In a major speech in Cairo last June, Obama raised expectations in the region that he would make Middle East peacemaking a top priority by promising to personally pursue Palestinian statehood "with all of the patience and dedication that the task desires."

Instead, Obama is viewed here as having relegated the issue to special envoy George Mitchell, who announced Monday that Israel and the Palestinians had agreed to indirect talks. In a sign of how fragile the peace process has become, he acknowledged that even the structure and scope of the talks had not yet been agreed upon.

After so many years of direct talks that wrestled with the core issues of the future of Jerusalem, borders, security and Palestinian refugees, Mitchell's announcement felt to some observers more like a setback than a success.

"It's hardly a cause for celebration that after 17 years of direct official talks we are regressing to proximity talks," said Yossi Alpher, co-editor of a Middle East blog and a former director of the Jaffee Center for Strategic Studies at Tel Aviv University.

Saeb Erekat, the long-time Palestinian negotiator, told Israel's Army radio the indirect talks were a last attempt "to save the peace process."

Mitchell, who in January boasted that a peace deal could be done within two years, said he hoped the indirect talks would lead to direct negotiations as soon as possible and encouraged the parties "to refrain from any statements or actions which may inflame tensions or prejudice the outcome of these talks."

Just such a thing happened Monday when Israel announced construction of 112 new housing units in the Jewish West Bank settlement Beitar Ilit.
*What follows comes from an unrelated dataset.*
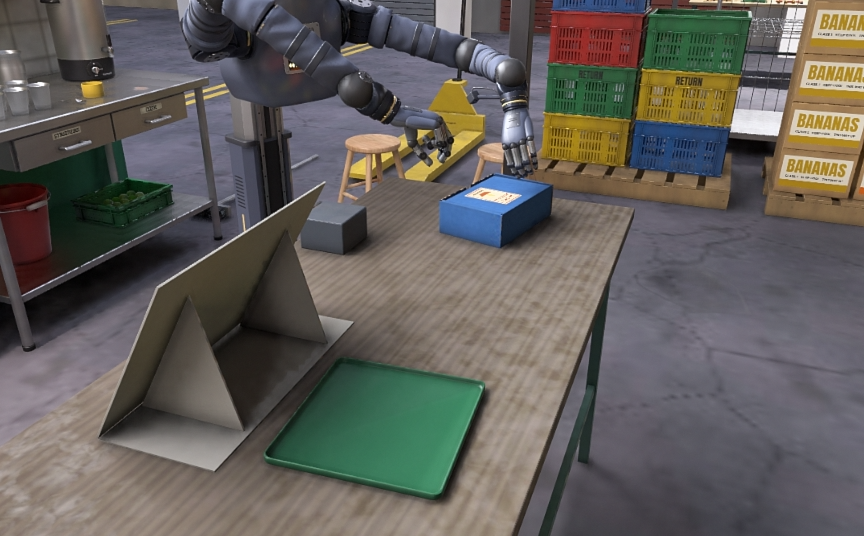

The administration had pushed hard -- but unsuccessfully -- last year for a complete freeze on the settlements, and Israel's new announcement came as Palestinian President Mahmoud Abbas was meeting with Mitchell, threatening to derail the entire effort.
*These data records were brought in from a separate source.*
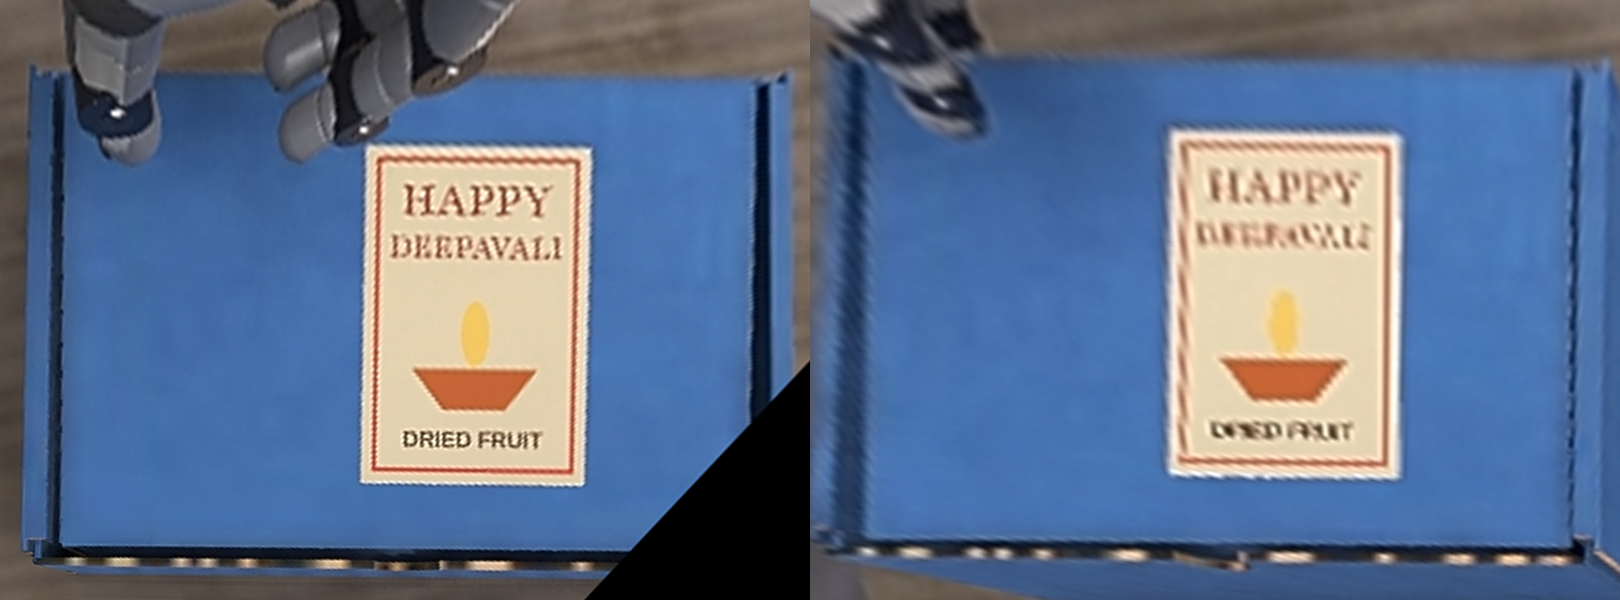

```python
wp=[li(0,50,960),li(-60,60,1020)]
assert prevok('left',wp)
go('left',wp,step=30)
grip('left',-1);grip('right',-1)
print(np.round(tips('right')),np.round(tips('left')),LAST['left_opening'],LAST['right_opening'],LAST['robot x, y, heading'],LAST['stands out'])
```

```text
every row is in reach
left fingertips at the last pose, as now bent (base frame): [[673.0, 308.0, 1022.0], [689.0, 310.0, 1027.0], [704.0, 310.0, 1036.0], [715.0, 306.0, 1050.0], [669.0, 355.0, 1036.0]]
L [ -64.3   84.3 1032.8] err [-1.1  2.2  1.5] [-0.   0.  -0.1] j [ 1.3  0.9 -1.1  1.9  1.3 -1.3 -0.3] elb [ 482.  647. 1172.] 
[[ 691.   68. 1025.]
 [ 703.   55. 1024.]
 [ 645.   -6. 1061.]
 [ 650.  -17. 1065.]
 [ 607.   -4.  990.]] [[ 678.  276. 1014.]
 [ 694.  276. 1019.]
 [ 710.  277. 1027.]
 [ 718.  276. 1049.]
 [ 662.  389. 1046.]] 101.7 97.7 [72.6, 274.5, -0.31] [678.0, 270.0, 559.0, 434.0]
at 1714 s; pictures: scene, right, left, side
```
The Israeli Defense Ministry released a statement saying the units were approved before Israel agreed to a 10-month moratorium on most new settlement construction in November, a move the U.S. had hoped would give Abbas enough political cover to return to negotiations toward Palestinian statehood.
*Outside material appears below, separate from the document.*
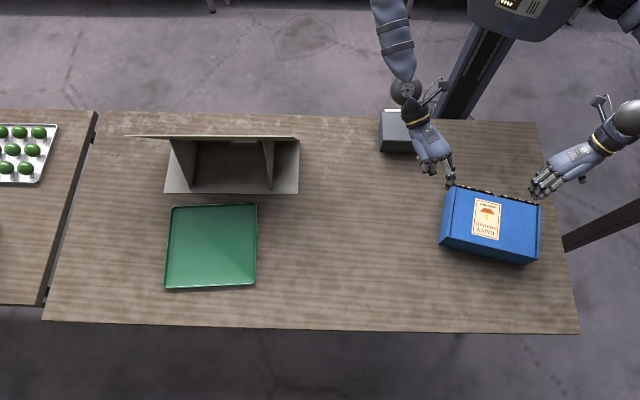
"Israelis and Palestinians aren't ready for direct talks; their positions are too far apart," said Aaron David Miller, a former Middle East negotiator in Republican and Democratic administrations who is now at the Woodrow Wilson International Center for Scholars. Indirect talks "could legitimize the U.S. role as a broker and maybe even make some headway on borders. Fact is, the Obama administration now owns these negotiations, and sooner or later they will have to get more deeply involved if they want them to succeed."

Daniel Kurtzer, another former U.S. mediator and ambassador to Israel and Egypt who served both Democrat and Republican presidents, took a more skeptical view. He said it's "not understandable why we would now have them sit in separate rooms and move between them."

"I have been disappointed this past year with the lack of boldness and the lack of creativity and the lack of strength in our diplomacy with respect to this peace process. We have not articulated a policy, and we don't have a strategy," Kurtzer, who advised Obama's presidential campaign, told the Senate Foreign Relations Committee last week.

Some analysts speculated Biden's trip was a recognition that the administration's hands-off approach had gone on too long.

"The administration finally did understand that one of the mistakes in the course of the past year was not engaging Israel at a high enough level," Alpher said. "If the Obama administration wants to have some influence here on the Palestinian issue, it can't ignore us."

And Biden's trip may not be enough to satisfy the critics.

"While we welcome Vice President Biden, a long-time friend and supporter of Israel," said Danny Danon, the deputy speaker of the Knesset, Israel's parliament, "we see it as nothing short of an insult that President Obama himself is not coming."